Following the national lockdown, formal QI training and peer reviews were postponed for a few months while the pandemic implications were better understood. This gave paediatric diabetes services the time and space to adapt and deal with it. We also needed time to adapt and innovate our approach!
[Participants] cited that virtual reviews have run smoothly, clinicians have felt carefully listened to...

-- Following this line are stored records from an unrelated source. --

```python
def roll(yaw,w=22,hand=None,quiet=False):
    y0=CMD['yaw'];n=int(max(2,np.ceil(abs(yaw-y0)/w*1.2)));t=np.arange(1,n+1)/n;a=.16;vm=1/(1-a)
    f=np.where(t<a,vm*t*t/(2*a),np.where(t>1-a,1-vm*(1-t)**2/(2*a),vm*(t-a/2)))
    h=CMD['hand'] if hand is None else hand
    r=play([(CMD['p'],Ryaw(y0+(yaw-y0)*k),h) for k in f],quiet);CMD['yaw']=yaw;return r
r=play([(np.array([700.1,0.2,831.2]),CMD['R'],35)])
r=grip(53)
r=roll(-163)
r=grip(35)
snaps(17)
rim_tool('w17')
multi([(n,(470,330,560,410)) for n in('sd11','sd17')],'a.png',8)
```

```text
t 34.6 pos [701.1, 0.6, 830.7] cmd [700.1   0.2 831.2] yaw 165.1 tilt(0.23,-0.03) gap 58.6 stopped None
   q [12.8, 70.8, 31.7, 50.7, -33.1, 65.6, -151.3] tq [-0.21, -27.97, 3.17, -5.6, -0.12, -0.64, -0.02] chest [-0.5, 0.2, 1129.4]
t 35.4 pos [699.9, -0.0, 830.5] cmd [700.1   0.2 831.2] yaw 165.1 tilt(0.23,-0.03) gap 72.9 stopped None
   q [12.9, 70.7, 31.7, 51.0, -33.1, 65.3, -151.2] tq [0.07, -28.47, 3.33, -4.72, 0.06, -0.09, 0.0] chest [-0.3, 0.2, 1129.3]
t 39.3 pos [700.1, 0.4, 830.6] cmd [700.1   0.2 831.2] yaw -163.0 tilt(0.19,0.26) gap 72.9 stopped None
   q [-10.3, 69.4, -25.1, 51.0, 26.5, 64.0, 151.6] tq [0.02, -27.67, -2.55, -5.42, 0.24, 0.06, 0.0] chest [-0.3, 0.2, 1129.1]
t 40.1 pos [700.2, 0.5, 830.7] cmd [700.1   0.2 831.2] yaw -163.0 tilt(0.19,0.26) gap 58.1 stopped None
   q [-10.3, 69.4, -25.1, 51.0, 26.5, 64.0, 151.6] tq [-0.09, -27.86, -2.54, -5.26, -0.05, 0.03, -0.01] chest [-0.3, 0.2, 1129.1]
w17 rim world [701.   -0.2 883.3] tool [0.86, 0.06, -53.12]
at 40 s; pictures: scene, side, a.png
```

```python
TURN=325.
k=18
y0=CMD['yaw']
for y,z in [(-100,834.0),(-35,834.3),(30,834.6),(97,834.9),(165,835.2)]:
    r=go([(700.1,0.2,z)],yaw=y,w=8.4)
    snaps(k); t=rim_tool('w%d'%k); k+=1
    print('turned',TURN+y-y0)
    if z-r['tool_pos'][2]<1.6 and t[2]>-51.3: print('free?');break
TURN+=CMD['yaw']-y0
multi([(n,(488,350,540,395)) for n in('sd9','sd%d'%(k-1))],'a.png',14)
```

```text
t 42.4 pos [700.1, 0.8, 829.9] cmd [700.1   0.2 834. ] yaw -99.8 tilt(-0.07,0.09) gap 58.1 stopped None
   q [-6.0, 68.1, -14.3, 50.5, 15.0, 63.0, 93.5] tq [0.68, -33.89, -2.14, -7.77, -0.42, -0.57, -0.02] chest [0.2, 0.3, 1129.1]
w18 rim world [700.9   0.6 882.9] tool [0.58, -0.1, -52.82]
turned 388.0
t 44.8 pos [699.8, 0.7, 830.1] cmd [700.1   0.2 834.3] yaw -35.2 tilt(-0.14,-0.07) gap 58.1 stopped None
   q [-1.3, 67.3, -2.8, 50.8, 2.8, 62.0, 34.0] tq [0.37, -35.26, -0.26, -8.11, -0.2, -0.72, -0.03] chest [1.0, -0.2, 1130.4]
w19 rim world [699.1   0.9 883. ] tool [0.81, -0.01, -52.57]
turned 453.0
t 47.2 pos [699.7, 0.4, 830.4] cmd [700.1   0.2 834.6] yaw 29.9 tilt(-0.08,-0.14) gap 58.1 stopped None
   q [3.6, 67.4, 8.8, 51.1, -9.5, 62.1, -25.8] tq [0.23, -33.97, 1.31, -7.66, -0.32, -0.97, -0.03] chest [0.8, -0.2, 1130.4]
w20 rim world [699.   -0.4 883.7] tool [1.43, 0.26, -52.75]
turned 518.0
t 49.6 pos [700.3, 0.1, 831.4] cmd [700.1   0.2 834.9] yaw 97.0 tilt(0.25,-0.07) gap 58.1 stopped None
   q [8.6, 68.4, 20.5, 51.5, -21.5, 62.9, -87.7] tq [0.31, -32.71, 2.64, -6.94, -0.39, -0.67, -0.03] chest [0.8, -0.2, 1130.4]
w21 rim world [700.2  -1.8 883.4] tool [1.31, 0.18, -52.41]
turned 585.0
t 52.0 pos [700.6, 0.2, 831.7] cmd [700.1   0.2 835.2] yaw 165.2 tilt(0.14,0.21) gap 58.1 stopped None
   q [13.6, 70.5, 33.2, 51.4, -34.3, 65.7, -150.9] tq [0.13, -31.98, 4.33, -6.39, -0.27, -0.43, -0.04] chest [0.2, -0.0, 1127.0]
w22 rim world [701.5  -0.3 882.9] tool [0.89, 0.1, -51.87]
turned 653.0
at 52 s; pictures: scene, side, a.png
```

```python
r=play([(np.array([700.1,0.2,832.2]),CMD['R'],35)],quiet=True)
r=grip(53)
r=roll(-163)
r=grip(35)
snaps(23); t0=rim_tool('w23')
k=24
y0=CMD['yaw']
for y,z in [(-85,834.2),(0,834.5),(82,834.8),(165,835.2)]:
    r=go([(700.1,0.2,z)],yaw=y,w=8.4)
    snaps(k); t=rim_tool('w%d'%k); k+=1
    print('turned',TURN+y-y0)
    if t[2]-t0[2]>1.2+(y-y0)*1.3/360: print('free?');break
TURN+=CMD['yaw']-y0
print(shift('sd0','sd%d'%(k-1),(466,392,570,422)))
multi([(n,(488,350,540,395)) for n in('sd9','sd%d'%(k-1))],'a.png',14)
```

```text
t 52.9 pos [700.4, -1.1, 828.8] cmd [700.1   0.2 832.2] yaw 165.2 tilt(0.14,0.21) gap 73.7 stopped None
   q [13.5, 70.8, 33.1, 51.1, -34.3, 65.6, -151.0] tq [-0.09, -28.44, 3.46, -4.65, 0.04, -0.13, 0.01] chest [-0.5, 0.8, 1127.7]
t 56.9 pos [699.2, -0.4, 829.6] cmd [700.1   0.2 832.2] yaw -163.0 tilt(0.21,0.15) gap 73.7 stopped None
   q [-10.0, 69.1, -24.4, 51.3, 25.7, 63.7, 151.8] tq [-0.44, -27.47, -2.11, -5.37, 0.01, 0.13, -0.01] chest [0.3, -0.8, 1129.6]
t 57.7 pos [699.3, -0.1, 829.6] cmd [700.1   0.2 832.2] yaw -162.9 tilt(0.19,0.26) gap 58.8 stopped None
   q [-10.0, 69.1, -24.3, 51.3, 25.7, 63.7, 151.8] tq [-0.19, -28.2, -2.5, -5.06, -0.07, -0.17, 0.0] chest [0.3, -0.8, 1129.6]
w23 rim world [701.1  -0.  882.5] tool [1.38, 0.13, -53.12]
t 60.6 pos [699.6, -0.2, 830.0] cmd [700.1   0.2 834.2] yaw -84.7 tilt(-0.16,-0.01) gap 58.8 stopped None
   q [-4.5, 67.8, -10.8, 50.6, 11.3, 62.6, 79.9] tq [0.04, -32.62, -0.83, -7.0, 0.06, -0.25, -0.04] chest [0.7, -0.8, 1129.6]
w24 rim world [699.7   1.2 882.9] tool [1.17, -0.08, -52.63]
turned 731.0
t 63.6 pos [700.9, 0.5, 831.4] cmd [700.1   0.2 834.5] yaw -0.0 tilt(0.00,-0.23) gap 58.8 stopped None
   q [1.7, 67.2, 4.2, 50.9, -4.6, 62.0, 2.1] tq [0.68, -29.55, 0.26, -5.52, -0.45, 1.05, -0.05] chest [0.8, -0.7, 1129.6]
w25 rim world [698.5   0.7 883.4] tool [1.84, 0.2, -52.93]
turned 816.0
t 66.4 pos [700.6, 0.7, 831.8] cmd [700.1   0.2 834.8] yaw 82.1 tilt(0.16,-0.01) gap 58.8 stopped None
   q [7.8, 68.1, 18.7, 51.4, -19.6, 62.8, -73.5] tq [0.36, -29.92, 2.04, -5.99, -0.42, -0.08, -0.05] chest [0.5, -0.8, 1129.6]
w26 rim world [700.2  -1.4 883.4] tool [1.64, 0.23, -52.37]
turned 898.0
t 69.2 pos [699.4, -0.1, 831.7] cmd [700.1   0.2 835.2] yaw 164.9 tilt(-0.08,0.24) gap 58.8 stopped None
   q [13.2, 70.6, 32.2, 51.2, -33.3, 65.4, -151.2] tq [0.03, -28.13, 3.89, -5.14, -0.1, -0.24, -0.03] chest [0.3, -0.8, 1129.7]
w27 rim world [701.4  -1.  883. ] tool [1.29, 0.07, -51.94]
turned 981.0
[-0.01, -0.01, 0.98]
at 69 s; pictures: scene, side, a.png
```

As a result, the programme has been delivered virtually since June, and will continue to be until at least the end of 2020. This has certainly provided added challenges including IT connectivity issues, less familiarity with a virtual approach, time needed to set up and coordinate all online activities and a natural preference for face-to-face interaction. However, having had nine virtual peer reviews so far, we have received very positive feedback from paediatric diabetes services, senior management teams and peer reviewers. They've cited that reviews have run smoothly, clinicians have felt carefully listened to and that participating in peer reviews remotely has been much easier in terms of travelling, spending time away from home and childcare.
Formal virtual QI training will commence this September, with innovative activities to keep paediatric diabetes services inspired and focused. The NDQP now has its own YouTube playlist with short instructional QI refreshers perfect for services’ QI journeys. We have also developed a series of podcasts in which we host open, honest, and motivating discussions on all aspects of QI in children and young people's (CYP) diabetes services. Finally, live webinars are also being hosted on relevant topics with knowledgeable experts from CYP diabetes services. These have also received positive feedback, giving services the confidence to try new things during this period in the hope they will change practice for the better.
Virtual activities would not have been possible without the collaboration of trailblazer services that have agreed to take part on these activities, and the support of the CYP Diabetes Network encouraging participation.
Most importantly, the ethos and aims of the NDQP remain the same albeit with a few logistical changes. Hopefully, outcomes will show that we did not let this crisis go to waste.